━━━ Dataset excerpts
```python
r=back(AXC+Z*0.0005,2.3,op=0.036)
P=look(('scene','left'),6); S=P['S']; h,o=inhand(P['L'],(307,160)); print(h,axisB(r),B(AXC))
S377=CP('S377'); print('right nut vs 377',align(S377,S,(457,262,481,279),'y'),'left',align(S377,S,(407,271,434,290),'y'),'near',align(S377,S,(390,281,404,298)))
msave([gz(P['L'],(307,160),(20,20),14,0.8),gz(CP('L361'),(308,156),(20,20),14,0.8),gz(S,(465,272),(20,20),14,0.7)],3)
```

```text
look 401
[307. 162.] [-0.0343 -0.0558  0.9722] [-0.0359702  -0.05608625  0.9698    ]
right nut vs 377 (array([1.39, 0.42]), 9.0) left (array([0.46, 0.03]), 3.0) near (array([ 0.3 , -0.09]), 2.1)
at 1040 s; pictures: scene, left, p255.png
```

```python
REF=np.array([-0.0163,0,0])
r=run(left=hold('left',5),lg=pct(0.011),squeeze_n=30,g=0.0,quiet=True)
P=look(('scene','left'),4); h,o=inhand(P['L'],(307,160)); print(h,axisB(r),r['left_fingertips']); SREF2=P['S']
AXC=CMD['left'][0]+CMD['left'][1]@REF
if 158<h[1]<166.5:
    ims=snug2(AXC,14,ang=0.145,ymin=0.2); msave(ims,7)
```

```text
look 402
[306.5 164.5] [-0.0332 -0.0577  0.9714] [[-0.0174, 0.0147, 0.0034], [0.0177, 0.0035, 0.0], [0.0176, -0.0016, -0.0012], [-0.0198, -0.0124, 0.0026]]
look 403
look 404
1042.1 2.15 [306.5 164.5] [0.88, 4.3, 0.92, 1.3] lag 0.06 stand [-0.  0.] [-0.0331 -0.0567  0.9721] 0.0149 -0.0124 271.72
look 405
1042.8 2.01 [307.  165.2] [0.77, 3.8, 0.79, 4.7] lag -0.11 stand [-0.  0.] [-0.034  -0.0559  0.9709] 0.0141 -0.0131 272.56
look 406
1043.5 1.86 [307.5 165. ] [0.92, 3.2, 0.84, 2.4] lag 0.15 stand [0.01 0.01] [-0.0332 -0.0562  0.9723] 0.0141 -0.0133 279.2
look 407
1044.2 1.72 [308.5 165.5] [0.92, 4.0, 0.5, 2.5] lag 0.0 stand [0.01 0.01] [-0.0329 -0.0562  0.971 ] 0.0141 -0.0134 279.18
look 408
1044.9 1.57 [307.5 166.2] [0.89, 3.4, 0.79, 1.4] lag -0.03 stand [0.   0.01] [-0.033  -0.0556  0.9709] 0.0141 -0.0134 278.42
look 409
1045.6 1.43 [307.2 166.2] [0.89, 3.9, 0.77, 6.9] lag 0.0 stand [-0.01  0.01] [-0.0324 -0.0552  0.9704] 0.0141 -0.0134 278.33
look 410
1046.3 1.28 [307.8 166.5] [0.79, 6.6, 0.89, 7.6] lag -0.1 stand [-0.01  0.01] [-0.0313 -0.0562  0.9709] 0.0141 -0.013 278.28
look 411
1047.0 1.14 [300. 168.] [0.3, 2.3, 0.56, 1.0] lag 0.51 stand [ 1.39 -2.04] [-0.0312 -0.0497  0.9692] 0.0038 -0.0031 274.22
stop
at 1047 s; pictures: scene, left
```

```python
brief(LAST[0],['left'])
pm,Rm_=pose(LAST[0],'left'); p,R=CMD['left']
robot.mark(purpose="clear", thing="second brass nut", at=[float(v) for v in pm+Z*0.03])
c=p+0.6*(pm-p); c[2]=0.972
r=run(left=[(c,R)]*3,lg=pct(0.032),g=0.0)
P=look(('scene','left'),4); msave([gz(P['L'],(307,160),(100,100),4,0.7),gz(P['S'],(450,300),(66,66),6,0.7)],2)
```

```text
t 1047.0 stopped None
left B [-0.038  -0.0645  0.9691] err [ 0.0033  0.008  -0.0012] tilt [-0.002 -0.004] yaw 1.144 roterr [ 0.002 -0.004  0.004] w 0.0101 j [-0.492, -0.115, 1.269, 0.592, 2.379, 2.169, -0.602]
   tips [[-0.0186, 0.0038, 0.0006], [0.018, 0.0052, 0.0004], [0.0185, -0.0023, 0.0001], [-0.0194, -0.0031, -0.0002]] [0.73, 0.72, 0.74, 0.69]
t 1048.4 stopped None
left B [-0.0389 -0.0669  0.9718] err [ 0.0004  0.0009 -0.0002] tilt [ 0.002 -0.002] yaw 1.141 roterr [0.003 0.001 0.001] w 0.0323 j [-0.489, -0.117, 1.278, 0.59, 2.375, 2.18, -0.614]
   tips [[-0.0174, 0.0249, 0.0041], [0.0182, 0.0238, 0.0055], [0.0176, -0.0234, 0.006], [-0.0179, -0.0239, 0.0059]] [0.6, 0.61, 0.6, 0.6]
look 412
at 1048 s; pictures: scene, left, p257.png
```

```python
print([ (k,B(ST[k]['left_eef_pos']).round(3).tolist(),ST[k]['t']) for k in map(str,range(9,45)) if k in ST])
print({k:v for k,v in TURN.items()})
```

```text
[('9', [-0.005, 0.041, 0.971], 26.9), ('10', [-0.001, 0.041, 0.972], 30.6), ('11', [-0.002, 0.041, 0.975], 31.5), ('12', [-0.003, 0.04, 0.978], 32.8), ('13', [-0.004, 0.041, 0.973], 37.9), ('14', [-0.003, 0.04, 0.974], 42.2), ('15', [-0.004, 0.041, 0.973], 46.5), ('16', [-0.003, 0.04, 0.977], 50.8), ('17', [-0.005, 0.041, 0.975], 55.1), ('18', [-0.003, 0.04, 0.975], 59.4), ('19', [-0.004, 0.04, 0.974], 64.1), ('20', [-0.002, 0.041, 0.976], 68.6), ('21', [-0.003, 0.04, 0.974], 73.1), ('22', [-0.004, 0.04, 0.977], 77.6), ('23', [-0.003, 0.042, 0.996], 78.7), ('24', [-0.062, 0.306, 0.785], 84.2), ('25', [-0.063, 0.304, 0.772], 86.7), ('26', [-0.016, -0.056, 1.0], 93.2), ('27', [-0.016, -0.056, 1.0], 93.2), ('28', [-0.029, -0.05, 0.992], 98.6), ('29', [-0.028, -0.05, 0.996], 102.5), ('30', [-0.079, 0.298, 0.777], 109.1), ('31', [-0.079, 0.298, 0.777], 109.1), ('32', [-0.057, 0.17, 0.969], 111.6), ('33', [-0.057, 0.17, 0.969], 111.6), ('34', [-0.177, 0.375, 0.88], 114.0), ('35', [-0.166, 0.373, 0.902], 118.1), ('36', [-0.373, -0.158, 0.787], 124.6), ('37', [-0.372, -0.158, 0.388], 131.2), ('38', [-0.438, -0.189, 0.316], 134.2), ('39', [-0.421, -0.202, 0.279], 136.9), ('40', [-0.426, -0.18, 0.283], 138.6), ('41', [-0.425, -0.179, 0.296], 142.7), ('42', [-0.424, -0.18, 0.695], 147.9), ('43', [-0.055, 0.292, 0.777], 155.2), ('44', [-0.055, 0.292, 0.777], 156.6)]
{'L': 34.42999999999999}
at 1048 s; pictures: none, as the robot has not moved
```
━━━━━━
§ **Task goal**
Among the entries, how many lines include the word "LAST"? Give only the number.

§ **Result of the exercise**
2